One of the most common tasks in local and Internet networks is controlling a device remotely to carry out configuration, maintenance, or even file exchange operations. To accomplish these tasks successfully and securely is essential to use a communication protocol that makes sure your data is not violated or mutated. Luckily, there’s one that takes care of that, and it’s called SSH. In this article, we’ll give a brief introduction to the SSH protocol, the basics of how it works, and demonstrate how you can implement it in your future projects using your NetBurner devices.
SSH is an acronym for “Secure Shell”, and is a TCP application protocol used to make secure connections to a remote device in order to perform file-sharing or host configuration tasks.

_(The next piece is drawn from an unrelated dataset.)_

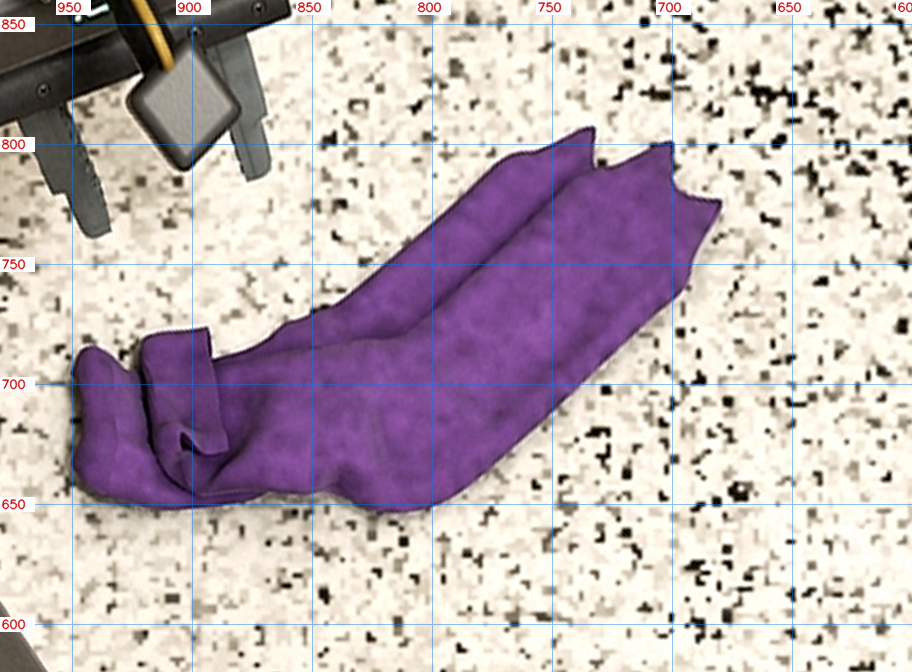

This protocol was born as a successor to the Telnet protocol, which essentially serves to perform the same tasks as SSH. The only problem with Telnet is that the information was totally transparent during transmission, i.e., it had no encryption. This made it an excellent target for people who wanted to get your information. Using Telnet on the modern Internet is totally unthinkable because of all the security breaches it could cause.
In 1995, the Finnish technology researcher Tatu Ylönen created the SSH protocol, inspired by a password sniffing attack at his university. This protocol replaced text-based Telnet communication with a new one, emphasizing encryption-based security.
For a long time, its version of SSH was released free of charge, but a few years later, it was decided to start commercializing the protocol, thus giving birth to the SSH Communications Security Corporation.
How does SSH Works?
The operation of the SSH protocol is somewhat complex because it uses several encryption algorithms and multiple steps to ensure the security of your data. The good news is that you don’t need to know the guts of SSH to be able to implement it very quickly in your projects.
In this article, we aim to help you understand how it works at a high level so that you can use SSH without having to be a mathematical expert in encryption.
One of the simplest examples that abstract SSH operation quite well is to imagine the following scenario.
- You have a friend to whom you want to send some important documents, but you don’t want anyone to be able to intercept them on the way.
- First, ask your friend if he is available so that you can send him the files.
3. In case he answers yes. You share with him a list of the forms you prefer to send the documents. For example, a briefcase, a safety deposit box, a backpack, etc.
4. He responds with a list of how he prefers to receive the documents. If he doesn’t like any of them, the sending is interrupted.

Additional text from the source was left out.